Another person was doused with kerosene and burned to death by a mob Tuesday night in the nearby village of Mukandpur, Sahoo said.
He said another four people were killed in the region Monday night, including two people burned alive when their hut was set on fire.
The state's top elected official, Navin Patnaik, said four people were killed Tuesday in an exchange of gunfire between rival groups in the nearby village of Barakhama.
Relations between majority Hindus and India's religious minorities — such as Christians, who account for 2.5 percent of the country's 1.1 billion people, and Muslims, who make up 14 percent — are for the most part peaceful but can flare from time to time.
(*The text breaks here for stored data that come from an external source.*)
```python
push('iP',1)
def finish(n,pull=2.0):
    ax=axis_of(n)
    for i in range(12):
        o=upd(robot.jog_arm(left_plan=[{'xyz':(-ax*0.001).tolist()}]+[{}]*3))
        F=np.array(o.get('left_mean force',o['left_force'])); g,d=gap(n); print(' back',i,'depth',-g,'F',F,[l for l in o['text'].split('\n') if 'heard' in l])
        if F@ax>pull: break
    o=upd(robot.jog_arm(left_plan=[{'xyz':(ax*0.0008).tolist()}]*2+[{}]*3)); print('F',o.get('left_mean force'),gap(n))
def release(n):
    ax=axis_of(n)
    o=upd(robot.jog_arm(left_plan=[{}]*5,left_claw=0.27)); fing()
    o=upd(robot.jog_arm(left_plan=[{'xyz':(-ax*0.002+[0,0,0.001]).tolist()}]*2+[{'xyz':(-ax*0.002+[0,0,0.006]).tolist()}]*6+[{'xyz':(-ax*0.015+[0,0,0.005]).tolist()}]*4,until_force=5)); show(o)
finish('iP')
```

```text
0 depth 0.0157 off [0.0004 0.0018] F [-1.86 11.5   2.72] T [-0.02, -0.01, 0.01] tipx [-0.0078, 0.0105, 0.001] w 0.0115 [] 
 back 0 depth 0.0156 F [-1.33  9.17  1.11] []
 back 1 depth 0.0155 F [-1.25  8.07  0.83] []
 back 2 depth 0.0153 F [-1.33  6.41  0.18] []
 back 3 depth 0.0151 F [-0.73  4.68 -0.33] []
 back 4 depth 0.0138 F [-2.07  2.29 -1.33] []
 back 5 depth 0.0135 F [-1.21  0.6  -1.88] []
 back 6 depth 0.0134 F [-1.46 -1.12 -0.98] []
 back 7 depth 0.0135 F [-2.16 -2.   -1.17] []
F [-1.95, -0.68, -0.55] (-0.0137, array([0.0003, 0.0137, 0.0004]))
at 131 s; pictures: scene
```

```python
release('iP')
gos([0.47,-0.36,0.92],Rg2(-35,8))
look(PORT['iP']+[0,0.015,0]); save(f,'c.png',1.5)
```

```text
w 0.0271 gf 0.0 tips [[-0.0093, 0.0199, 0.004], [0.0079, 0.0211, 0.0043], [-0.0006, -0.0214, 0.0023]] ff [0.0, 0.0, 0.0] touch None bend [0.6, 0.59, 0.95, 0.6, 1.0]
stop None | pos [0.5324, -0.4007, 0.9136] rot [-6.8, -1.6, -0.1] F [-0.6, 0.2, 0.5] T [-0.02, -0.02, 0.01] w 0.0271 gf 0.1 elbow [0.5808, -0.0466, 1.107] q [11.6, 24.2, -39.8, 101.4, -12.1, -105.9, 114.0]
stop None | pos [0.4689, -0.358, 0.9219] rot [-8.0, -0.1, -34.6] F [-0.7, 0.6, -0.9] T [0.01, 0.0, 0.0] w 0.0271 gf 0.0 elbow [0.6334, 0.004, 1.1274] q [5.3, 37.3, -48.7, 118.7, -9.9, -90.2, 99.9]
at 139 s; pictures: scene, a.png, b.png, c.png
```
Orissa has a long history of Hindu-Christian clashes, usually sparked by Hindu suspicions over missionary work.
Thousands of poor and lower caste Hindus have converted to other religions, including Christianity, often in an attempt to escape the rigid confines of Hinduism's complex caste system.
That has long embittered Hindu groups who say Christian missionaries try to lure the poor and those on the lowest rungs away with promises of money and jobs. Churches deny that the converts were pressured or bribed.
Last year, four people were killed and nearly 20 churches destroyed in similar clashes in Orissa. An Australian missionary and his two sons, aged 8 and 10, were burned to death in their car in Orissa following a Bible study class in 1999.